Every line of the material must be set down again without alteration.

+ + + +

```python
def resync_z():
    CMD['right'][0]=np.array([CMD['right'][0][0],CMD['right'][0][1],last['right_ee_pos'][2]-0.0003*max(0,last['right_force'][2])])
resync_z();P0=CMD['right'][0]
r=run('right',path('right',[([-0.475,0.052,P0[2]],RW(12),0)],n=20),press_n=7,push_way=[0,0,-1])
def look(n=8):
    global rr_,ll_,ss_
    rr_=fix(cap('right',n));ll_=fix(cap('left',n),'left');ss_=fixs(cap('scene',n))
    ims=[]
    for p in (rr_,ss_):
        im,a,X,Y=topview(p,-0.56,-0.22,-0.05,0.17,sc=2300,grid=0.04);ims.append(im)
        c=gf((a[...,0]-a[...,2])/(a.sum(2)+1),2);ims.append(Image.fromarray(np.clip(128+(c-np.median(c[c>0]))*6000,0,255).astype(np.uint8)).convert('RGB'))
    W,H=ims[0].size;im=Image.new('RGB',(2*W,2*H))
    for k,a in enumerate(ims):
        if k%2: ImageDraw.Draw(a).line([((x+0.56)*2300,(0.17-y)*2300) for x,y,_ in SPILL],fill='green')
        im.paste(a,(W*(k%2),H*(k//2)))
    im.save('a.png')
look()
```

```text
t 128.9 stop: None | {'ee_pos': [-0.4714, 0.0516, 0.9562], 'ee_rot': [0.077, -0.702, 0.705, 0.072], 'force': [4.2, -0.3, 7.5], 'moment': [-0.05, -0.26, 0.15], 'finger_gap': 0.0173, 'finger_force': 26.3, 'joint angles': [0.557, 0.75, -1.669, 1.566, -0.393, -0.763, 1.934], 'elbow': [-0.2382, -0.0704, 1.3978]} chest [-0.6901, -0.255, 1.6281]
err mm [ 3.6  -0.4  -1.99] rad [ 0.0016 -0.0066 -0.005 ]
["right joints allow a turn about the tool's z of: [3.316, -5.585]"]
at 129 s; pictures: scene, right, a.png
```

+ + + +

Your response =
```python
def resync_z():
    CMD['right'][0]=np.array([CMD['right'][0][0],CMD['right'][0][1],last['right_ee_pos'][2]-0.0003*max(0,last['right_force'][2])])
resync_z();P0=CMD['right'][0]
r=run('right',path('right',[([-0.475,0.052,P0[2]],RW(12),0)],n=20),press_n=7,push_way=[0,0,-1])
def look(n=8):
    global rr_,ll_,ss_
    rr_=fix(cap('right',n));ll_=fix(cap('left',n),'left');ss_=fixs(cap('scene',n))
    ims=[]
    for p in (rr_,ss_):
        im,a,X,Y=topview(p,-0.56,-0.22,-0.05,0.17,sc=2300,grid=0.04);ims.append(im)
        c=gf((a[...,0]-a[...,2])/(a.sum(2)+1),2);ims.append(Image.fromarray(np.clip(128+(c-np.median(c[c>0]))*6000,0,255).astype(np.uint8)).convert('RGB'))
    W,H=ims[0].size;im=Image.new('RGB',(2*W,2*H))
    for k,a in enumerate(ims):
        if k%2: ImageDraw.Draw(a).line([((x+0.56)*2300,(0.17-y)*2300) for x,y,_ in SPILL],fill='green')
        im.paste(a,(W*(k%2),H*(k//2)))
    im.save('a.png')
look()
```

```text
t 128.9 stop: None | {'ee_pos': [-0.4714, 0.0516, 0.9562], 'ee_rot': [0.077, -0.702, 0.705, 0.072], 'force': [4.2, -0.3, 7.5], 'moment': [-0.05, -0.26, 0.15], 'finger_gap': 0.0173, 'finger_force': 26.3, 'joint angles': [0.557, 0.75, -1.669, 1.566, -0.393, -0.763, 1.934], 'elbow': [-0.2382, -0.0704, 1.3978]} chest [-0.6901, -0.255, 1.6281]
err mm [ 3.6  -0.4  -1.99] rad [ 0.0016 -0.0066 -0.005 ]
["right joints allow a turn about the tool's z of: [3.316, -5.585]"]
at 129 s; pictures: scene, right, a.png
```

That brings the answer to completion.